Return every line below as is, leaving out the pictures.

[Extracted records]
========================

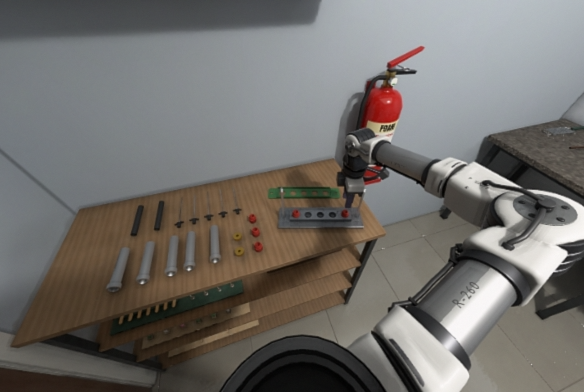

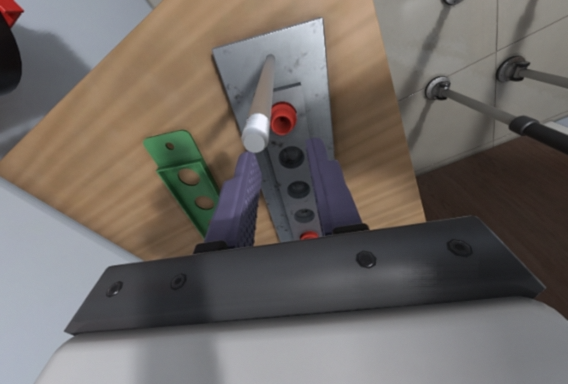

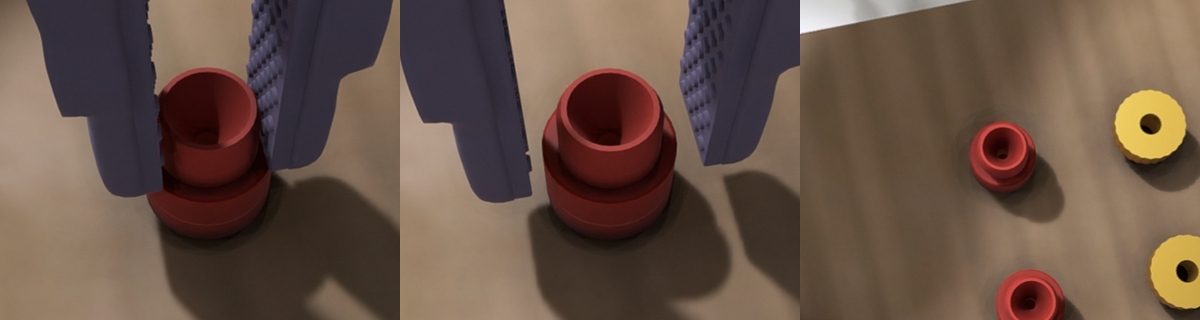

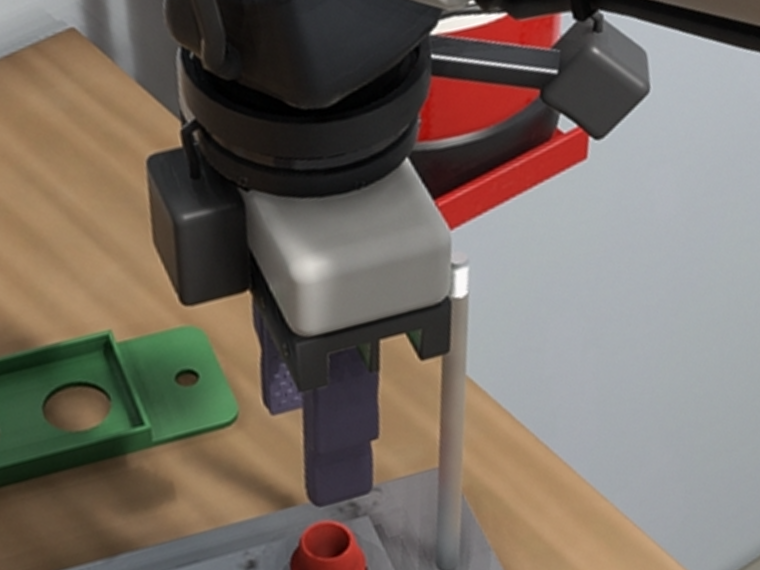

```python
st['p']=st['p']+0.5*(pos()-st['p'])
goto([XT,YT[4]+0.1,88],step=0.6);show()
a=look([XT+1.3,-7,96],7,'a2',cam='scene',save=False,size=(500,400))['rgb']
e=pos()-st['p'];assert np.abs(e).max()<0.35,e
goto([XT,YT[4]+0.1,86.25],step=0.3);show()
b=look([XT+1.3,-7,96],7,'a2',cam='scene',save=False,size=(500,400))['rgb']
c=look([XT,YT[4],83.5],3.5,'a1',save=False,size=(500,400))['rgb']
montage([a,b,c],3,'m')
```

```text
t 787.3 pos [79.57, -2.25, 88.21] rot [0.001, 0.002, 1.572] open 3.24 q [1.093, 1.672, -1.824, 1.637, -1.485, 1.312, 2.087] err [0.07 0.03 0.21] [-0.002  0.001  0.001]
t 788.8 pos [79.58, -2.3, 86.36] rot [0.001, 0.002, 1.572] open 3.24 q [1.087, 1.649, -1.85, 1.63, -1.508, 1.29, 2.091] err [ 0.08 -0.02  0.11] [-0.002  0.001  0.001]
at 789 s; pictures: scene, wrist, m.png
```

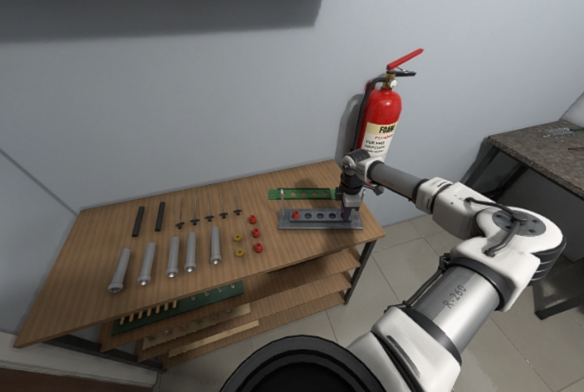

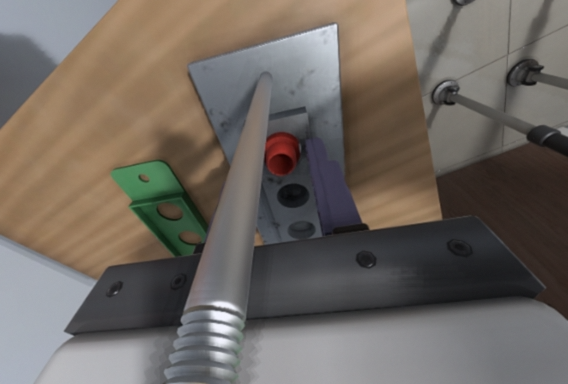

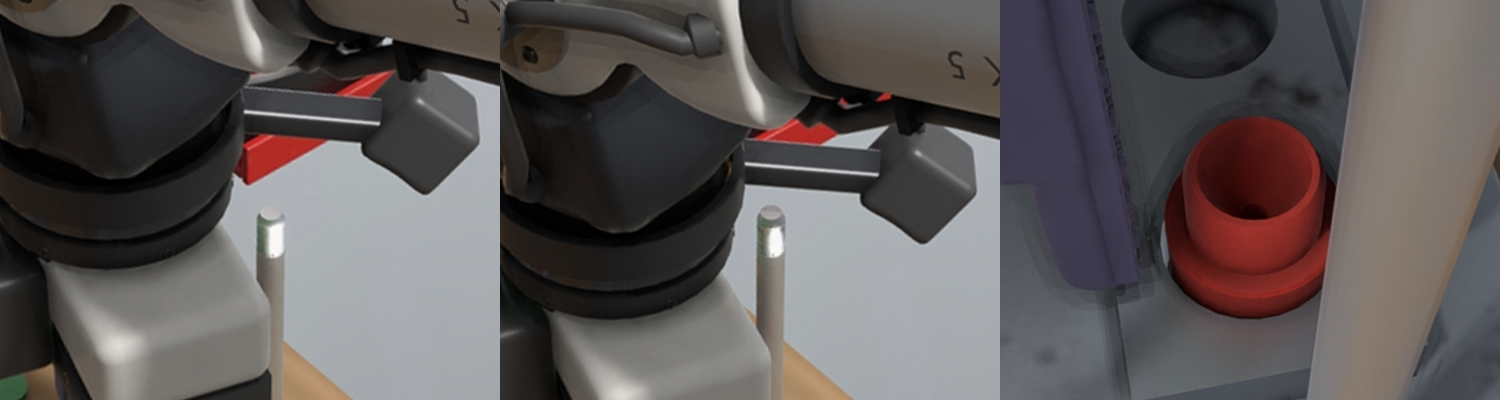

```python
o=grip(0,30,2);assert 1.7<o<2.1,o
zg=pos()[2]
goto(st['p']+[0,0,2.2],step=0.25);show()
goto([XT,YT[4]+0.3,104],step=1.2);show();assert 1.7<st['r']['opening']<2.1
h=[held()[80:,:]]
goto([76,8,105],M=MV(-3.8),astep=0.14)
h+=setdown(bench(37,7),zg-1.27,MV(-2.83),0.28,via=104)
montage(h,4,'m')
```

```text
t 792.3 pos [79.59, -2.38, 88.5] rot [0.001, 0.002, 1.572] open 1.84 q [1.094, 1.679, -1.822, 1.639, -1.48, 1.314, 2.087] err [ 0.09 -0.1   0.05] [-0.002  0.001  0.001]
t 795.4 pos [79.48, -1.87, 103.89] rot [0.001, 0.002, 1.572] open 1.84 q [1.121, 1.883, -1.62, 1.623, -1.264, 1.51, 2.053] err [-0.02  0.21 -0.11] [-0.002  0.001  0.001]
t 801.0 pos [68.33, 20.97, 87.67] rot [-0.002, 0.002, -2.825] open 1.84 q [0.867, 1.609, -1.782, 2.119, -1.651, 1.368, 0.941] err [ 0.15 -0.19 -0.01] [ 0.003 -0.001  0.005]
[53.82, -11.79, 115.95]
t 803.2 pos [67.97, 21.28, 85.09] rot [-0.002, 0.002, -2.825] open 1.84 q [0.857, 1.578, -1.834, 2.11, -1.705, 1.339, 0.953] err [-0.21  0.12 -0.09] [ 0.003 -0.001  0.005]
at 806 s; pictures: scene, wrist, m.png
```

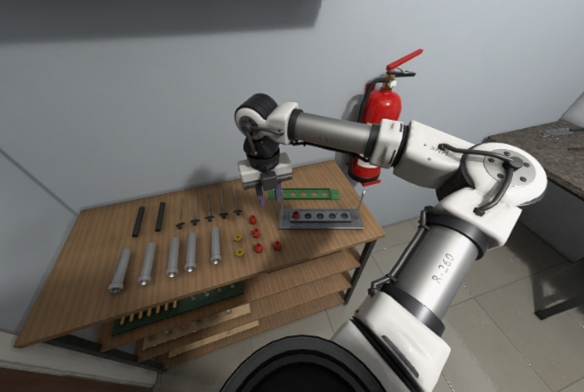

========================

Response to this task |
```python
st['p']=st['p']+0.5*(pos()-st['p'])
goto([XT,YT[4]+0.1,88],step=0.6);show()
a=look([XT+1.3,-7,96],7,'a2',cam='scene',save=False,size=(500,400))['rgb']
e=pos()-st['p'];assert np.abs(e).max()<0.35,e
goto([XT,YT[4]+0.1,86.25],step=0.3);show()
b=look([XT+1.3,-7,96],7,'a2',cam='scene',save=False,size=(500,400))['rgb']
c=look([XT,YT[4],83.5],3.5,'a1',save=False,size=(500,400))['rgb']
montage([a,b,c],3,'m')
```

```text
t 787.3 pos [79.57, -2.25, 88.21] rot [0.001, 0.002, 1.572] open 3.24 q [1.093, 1.672, -1.824, 1.637, -1.485, 1.312, 2.087] err [0.07 0.03 0.21] [-0.002  0.001  0.001]
t 788.8 pos [79.58, -2.3, 86.36] rot [0.001, 0.002, 1.572] open 3.24 q [1.087, 1.649, -1.85, 1.63, -1.508, 1.29, 2.091] err [ 0.08 -0.02  0.11] [-0.002  0.001  0.001]
at 789 s; pictures: scene, wrist, m.png
```




```python
o=grip(0,30,2);assert 1.7<o<2.1,o
zg=pos()[2]
goto(st['p']+[0,0,2.2],step=0.25);show()
goto([XT,YT[4]+0.3,104],step=1.2);show();assert 1.7<st['r']['opening']<2.1
h=[held()[80:,:]]
goto([76,8,105],M=MV(-3.8),astep=0.14)
h+=setdown(bench(37,7),zg-1.27,MV(-2.83),0.28,via=104)
montage(h,4,'m')
```

```text
t 792.3 pos [79.59, -2.38, 88.5] rot [0.001, 0.002, 1.572] open 1.84 q [1.094, 1.679, -1.822, 1.639, -1.48, 1.314, 2.087] err [ 0.09 -0.1   0.05] [-0.002  0.001  0.001]
t 795.4 pos [79.48, -1.87, 103.89] rot [0.001, 0.002, 1.572] open 1.84 q [1.121, 1.883, -1.62, 1.623, -1.264, 1.51, 2.053] err [-0.02  0.21 -0.11] [-0.002  0.001  0.001]
t 801.0 pos [68.33, 20.97, 87.67] rot [-0.002, 0.002, -2.825] open 1.84 q [0.867, 1.609, -1.782, 2.119, -1.651, 1.368, 0.941] err [ 0.15 -0.19 -0.01] [ 0.003 -0.001  0.005]
[53.82, -11.79, 115.95]
t 803.2 pos [67.97, 21.28, 85.09] rot [-0.002, 0.002, -2.825] open 1.84 q [0.857, 1.578, -1.834, 2.11, -1.705, 1.339, 0.953] err [-0.21  0.12 -0.09] [ 0.003 -0.001  0.005]
at 806 s; pictures: scene, wrist, m.png
```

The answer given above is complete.